Сам же светлейший князь находился на вершине мирской славы и получал поздравления от нидерландских Генеральных штатов и императора Карла VI. «Полудержавный властелин», бесконтрольно распоряжавшийся финансами, провёл через Верховный тайный совет решение о выпуске в придачу к легковесным медным пятакам копеек общим номиналом в миллион рублей полушек на полмиллиона. По его приказу чеканились изготовленные из «фальшивого серебра» с большим содержанием мышьяка новые монеты; члены Берг-коллегии потом признавались, что так и «не осмелились» подать в совет соответствующее доношение. Готовилась к изданию монументальная биография «Заслуги и подвиги его высококняжеской светлости князя Александра Даниловича Меншикова», авторы которой на всякий случай указывали и на происхождение князя от «древней польской фамилии», и на его родство с удельным князем Андреем Васильевичем, братом Ивана III. Сам же Меншиков уже предполагал закрепить своё родство с династией женитьбой сына на сестре императора Наталье, чтобы в любом случае страной управляли его потомки.
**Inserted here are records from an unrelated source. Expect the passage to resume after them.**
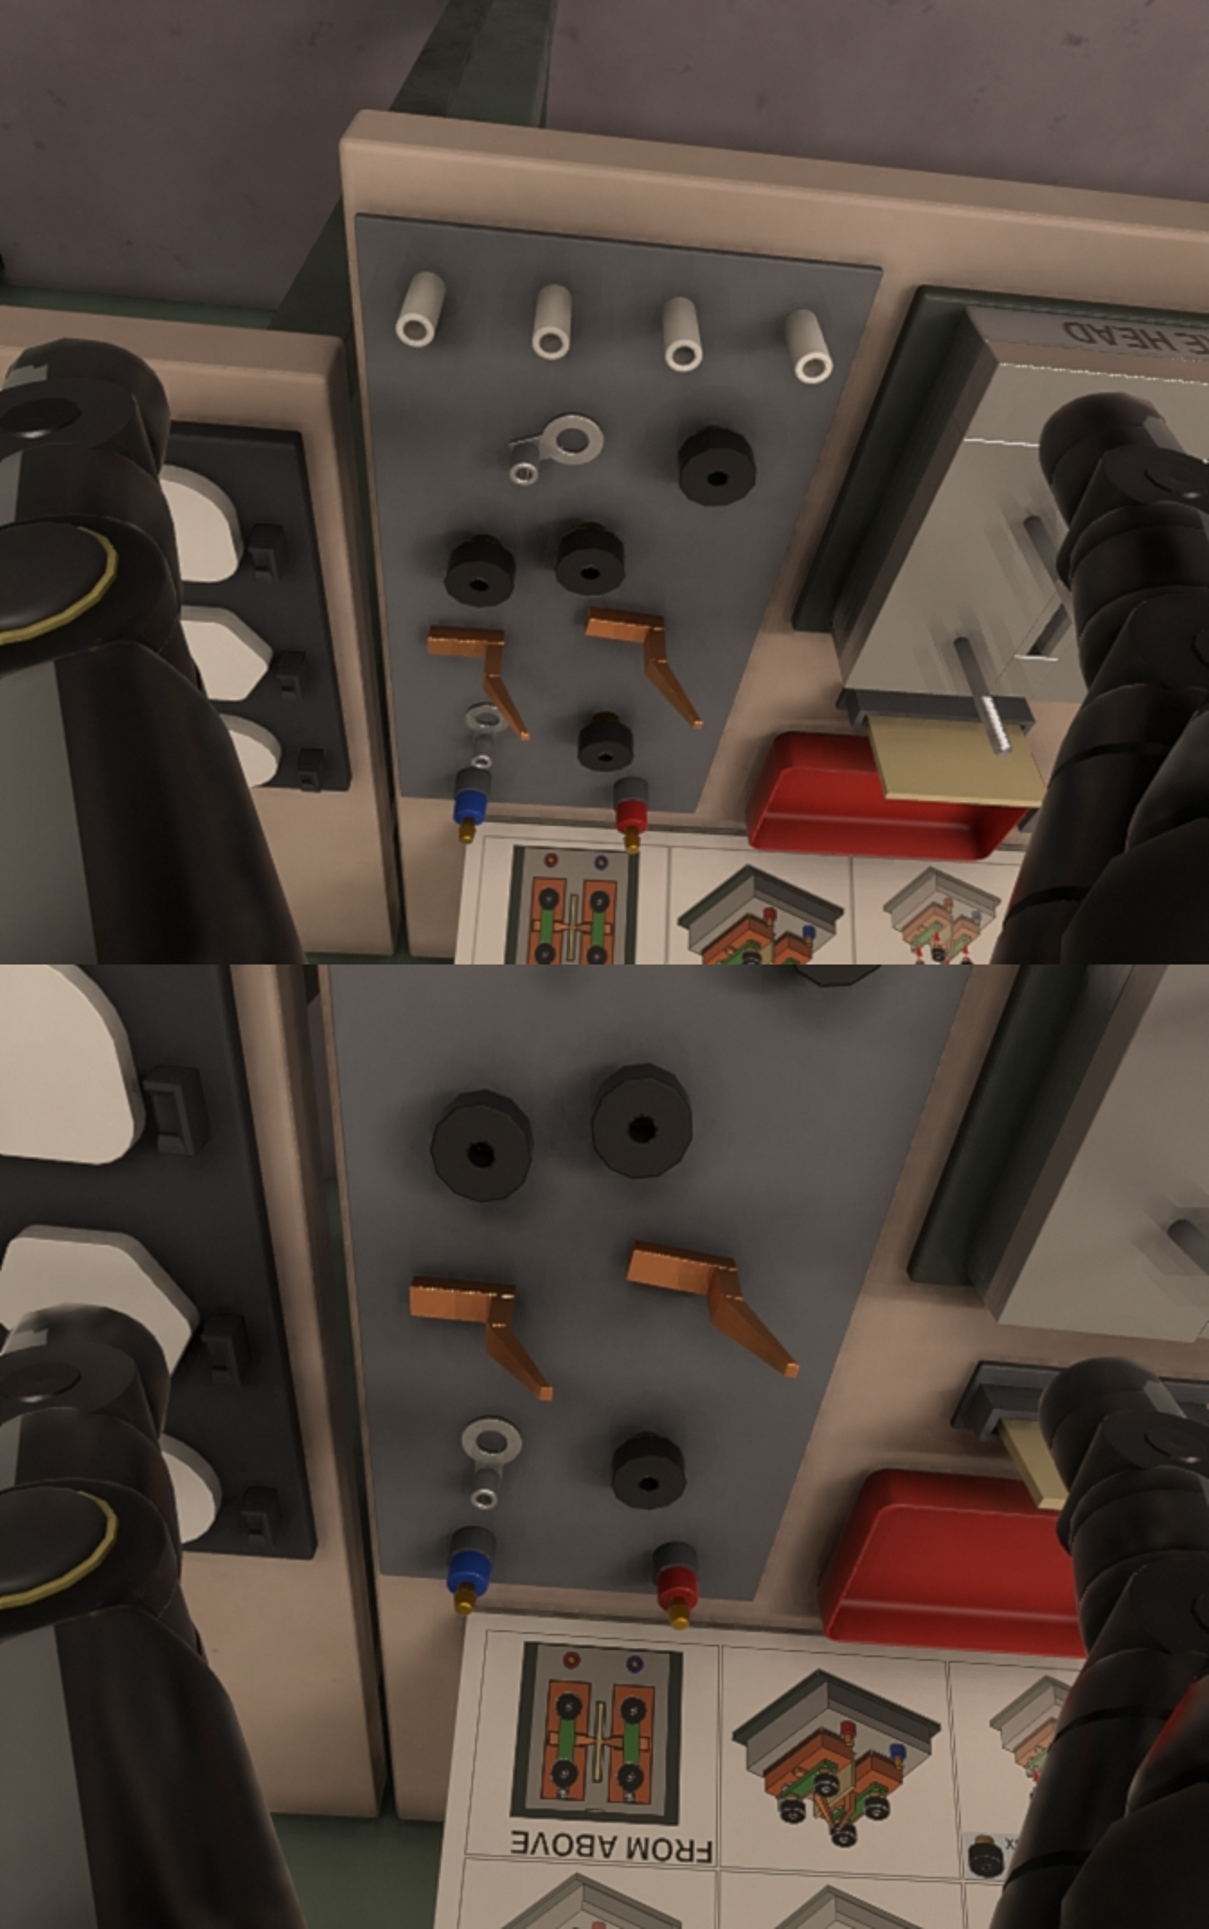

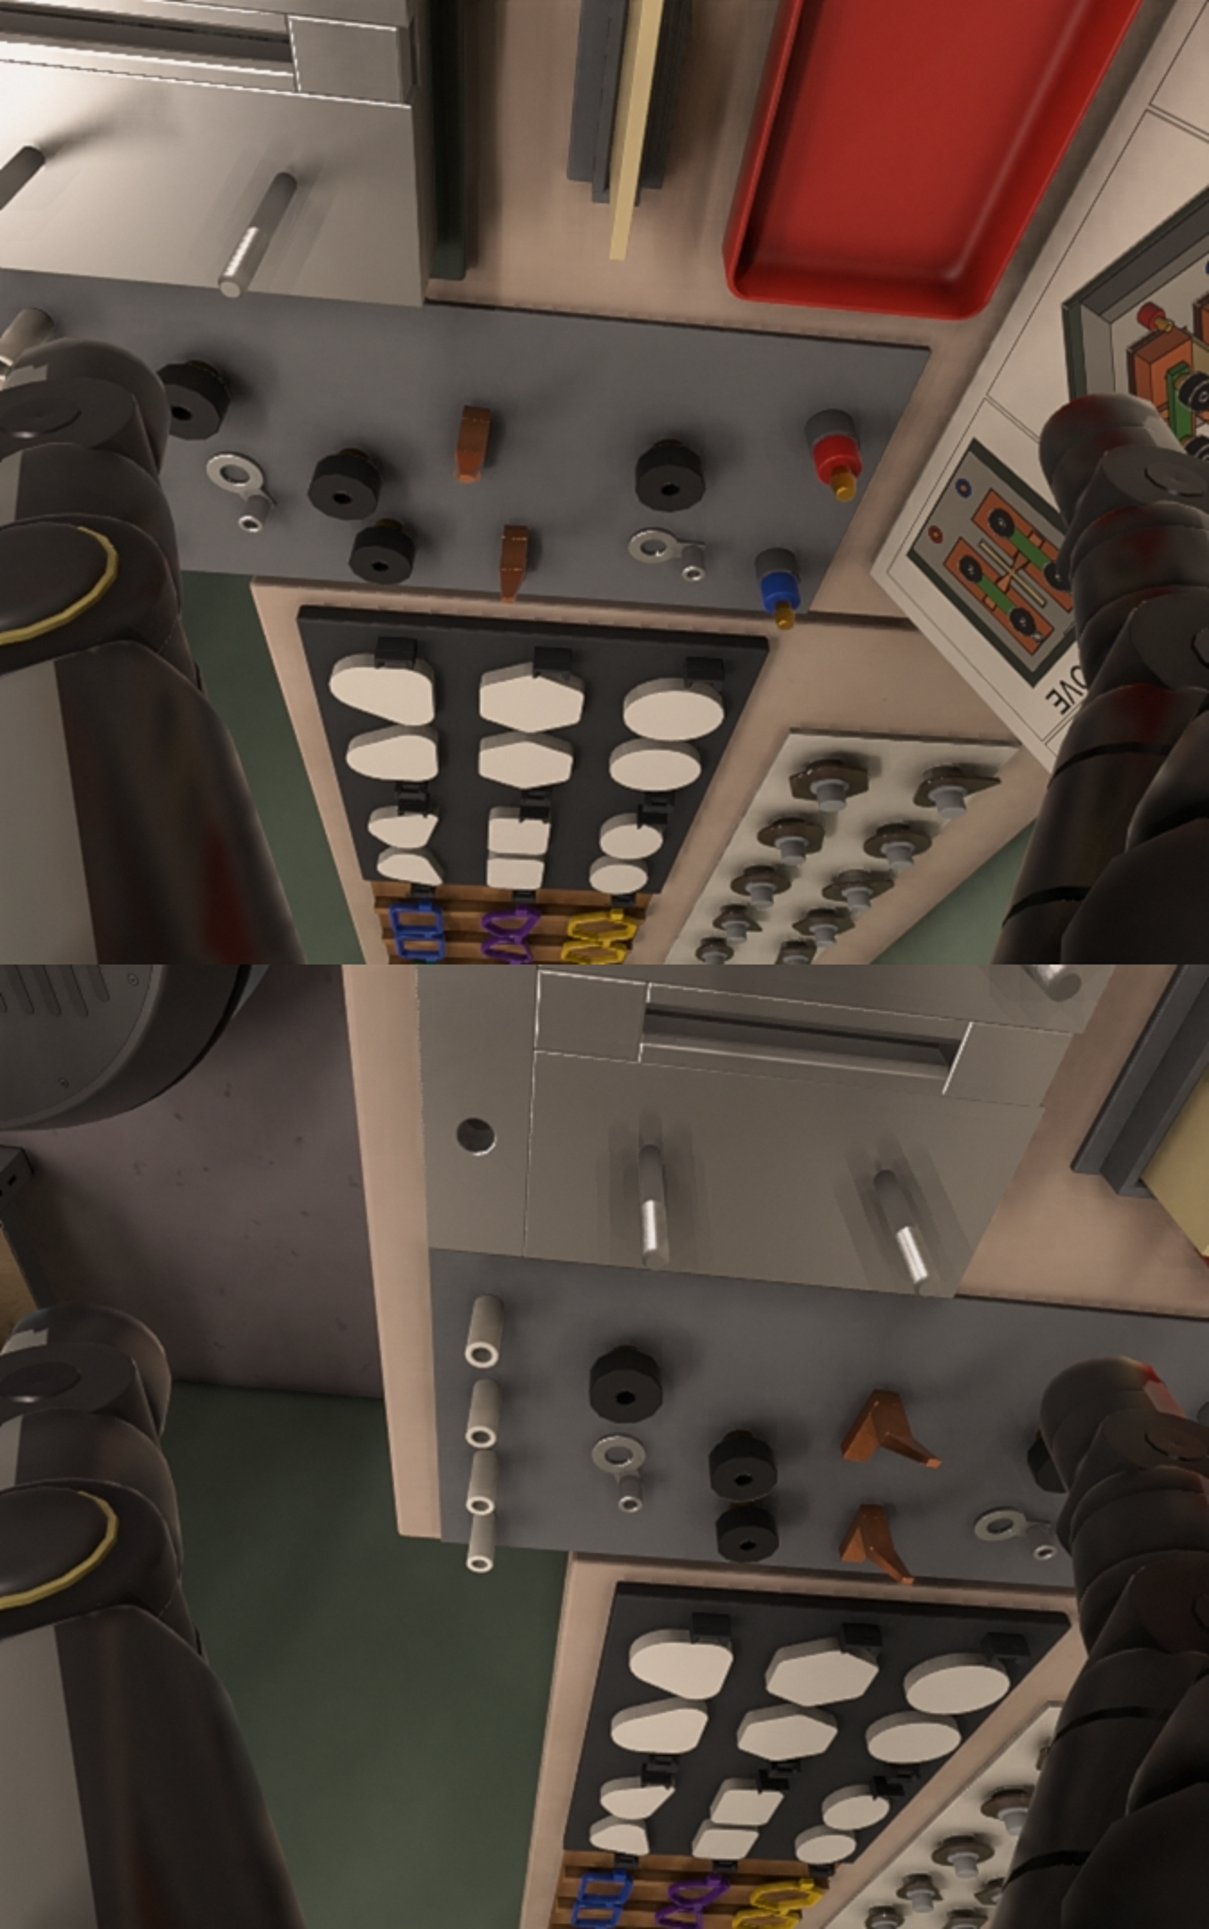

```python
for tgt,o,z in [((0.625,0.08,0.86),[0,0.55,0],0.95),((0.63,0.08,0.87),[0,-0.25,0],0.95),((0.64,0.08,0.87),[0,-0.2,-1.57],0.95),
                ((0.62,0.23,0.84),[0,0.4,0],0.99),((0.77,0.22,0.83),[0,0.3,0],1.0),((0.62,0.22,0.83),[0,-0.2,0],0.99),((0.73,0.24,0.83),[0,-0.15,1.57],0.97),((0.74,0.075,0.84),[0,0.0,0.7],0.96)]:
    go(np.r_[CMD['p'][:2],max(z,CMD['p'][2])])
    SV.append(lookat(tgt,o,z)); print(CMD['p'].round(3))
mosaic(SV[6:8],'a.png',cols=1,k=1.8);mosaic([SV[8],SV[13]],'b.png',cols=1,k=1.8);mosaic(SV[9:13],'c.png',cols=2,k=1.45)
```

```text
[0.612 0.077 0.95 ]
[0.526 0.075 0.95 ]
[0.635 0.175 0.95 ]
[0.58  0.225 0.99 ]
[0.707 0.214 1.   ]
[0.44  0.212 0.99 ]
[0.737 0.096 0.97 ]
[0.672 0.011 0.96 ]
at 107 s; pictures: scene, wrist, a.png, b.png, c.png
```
Правитель карал и миловал, отбирал и раздавал своим приверженцам имения. Он взял под собственную «дирекцию» дворцовое ведомство и позволял себе бесцеремонно вмешиваться даже в церковные дела. Но при этом князь в 1727 году практически не посещал Военную коллегию, президентом которой являлся, всё реже бывал на заседаниях Верховного тайного совета и подписывал их протоколы не читая — и тем самым постепенно выпускал из рук контроль над гвардией и государственным аппаратом, где даже его «креатуры», подобно члену Военной коллегии Егору Пашкову, в частных письмах стали весьма нелестно отзываться о своём патроне.
Могущество правителя внушало опасения и сплачивало недовольных. Однако пока Меншиков говорил и действовал от имени императора, с ним ничего нельзя было сделать. Но 22 июня светлейший заболел и оказался надолго прикованным к постели. В «предсмертном» обращении к Петру II Меншиков не только просил его выполнить свои обещания, данные невесте, но и, будучи государственным человеком, указывал царю на ожидавшие его трудности: «Восприяли вы сию машину недостроенную, которая к совершенству своему многова прилежания и неусыпных трудов требует». Князь призывал своего воспитанника стремиться к тому, чтобы все его «поступки и подвиги изобразовали достоинство императорское»; предостерегал от людей, «которые похотят вам тайным образом наговаривать». Хорошо зная нрав мальчика, он советовал «в езде так и в протчих забавах умеренно и осторожно поступать», вести себя кротко и быть достойным памяти деда, «как чрез учение и наставление, так и чрез помощь верных советников».